このようにして、企業は擬似的な共同体となったのです。
第2の個人化 ~人々が本当に分断された時代~
しかし、日本的家族経営主義による擬似共同体の制度も、長くは続きませんでした。
1990年前後のバブル崩壊が、その「終わりの始まり」となりました。
多くの企業が体力を失い、生涯雇用・年功序列(賃金)など、多くの制度が崩壊したのです。
また、正規社員採用を減らし、雇用するとしても非正規雇用にするなど、以前のシステムは大きく変わってしまいました。
家族的経営ができなくなった企業と労働者の関係は、まさに紙切れ一枚の利害関係のみ。
多くの人々が、どこにも安定して所属することができなくなりました。
このような現代の状態は「第2の個人化」と呼ばれます。まさに社会から分断された、本当の意味での個人化といえるでしょう。
そして、ソーシャルメディアの時代へ
1990年以降、失われた20年とも30年とも言われる現代、ソーシャルメディアが登場しました。
深刻な個人化の時代ですが、人間は本来、社会的な生き物です。必ず、どこかに所属したい、という欲求があります。

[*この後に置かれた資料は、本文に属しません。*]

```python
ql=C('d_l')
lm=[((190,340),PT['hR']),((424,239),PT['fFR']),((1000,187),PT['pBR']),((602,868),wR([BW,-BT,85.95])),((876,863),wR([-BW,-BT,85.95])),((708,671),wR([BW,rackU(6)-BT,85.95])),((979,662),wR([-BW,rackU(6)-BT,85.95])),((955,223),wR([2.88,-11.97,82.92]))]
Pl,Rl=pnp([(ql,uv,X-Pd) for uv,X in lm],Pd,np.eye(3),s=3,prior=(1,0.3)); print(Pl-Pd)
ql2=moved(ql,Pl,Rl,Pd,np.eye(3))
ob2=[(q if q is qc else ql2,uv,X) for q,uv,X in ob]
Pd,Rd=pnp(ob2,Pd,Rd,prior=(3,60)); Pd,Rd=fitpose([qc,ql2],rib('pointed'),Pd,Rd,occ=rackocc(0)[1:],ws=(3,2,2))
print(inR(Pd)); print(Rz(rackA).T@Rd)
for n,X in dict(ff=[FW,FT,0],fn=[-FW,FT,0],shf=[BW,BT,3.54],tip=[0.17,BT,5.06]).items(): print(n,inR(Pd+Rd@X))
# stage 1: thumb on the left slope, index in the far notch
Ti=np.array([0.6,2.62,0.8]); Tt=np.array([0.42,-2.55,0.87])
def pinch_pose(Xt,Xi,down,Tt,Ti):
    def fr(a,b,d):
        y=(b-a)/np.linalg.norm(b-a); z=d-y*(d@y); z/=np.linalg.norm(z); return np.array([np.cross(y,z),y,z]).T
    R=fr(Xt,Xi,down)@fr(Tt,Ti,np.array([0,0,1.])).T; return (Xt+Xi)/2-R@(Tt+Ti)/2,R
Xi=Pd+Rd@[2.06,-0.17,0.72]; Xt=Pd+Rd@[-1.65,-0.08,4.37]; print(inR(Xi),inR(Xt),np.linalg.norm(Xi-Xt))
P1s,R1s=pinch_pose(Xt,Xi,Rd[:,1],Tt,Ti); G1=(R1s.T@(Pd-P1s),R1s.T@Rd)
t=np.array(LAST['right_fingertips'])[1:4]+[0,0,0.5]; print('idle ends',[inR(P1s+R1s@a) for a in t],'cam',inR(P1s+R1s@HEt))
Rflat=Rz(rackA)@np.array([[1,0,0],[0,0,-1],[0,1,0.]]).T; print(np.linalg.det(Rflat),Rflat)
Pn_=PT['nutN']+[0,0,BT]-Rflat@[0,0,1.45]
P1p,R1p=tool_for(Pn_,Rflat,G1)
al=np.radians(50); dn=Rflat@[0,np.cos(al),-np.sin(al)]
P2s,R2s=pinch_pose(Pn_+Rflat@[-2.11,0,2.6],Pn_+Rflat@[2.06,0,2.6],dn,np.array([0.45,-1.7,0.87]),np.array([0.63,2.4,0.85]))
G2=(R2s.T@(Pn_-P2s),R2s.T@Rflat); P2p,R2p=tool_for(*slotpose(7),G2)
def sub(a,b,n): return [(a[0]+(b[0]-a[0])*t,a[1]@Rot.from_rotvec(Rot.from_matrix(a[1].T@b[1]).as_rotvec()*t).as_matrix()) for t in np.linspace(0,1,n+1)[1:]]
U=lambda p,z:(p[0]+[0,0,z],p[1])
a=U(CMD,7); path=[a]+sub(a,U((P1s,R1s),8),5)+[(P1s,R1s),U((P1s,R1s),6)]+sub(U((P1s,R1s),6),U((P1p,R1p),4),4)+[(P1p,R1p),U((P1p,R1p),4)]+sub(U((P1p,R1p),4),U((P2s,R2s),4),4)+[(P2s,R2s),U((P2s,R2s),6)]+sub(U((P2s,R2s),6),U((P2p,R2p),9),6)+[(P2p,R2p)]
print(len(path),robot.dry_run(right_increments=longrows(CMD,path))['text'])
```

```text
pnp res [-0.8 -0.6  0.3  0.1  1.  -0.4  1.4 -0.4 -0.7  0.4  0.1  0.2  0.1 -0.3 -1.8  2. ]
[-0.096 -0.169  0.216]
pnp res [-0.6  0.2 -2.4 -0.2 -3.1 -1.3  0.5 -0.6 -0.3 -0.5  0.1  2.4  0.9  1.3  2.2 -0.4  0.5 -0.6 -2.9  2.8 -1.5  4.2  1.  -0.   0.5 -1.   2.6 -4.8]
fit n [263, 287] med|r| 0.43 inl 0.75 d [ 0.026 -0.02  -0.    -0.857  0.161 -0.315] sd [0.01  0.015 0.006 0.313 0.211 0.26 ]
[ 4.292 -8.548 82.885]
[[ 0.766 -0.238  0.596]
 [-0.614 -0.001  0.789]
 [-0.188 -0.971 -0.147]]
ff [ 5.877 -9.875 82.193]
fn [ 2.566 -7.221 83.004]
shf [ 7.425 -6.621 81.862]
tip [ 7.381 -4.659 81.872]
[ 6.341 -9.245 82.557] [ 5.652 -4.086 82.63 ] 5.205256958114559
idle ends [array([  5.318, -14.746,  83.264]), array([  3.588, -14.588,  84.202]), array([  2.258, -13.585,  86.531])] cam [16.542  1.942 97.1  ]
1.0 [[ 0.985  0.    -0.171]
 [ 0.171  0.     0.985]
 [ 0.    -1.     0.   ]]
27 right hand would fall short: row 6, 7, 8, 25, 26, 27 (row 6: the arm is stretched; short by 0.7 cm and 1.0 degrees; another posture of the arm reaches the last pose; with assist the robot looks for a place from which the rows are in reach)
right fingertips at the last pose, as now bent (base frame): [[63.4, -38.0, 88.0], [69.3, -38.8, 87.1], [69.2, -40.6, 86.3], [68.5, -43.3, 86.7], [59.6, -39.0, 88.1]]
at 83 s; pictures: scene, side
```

それを叶えてくれるツールが、ソーシャルメディアです。
特にFacebookは、実名で他社と繋がることができます。物理的な距離は関係ありません。
また、バーチャルな空間かも知れませんが、リアルに繋がった交流もできる。
こんな不安定な社会だからこそ、ソーシャルメディアという社会に所属していたい、という無意識な欲求があるのではないか。
そのような欲求がソーシャルメディアを登場させたのではないか。
私には、そのように思えてなりません。
以上が、ソーシャルメディアが私たちのライフスタイルとして根付いていくだろうと考える理由です。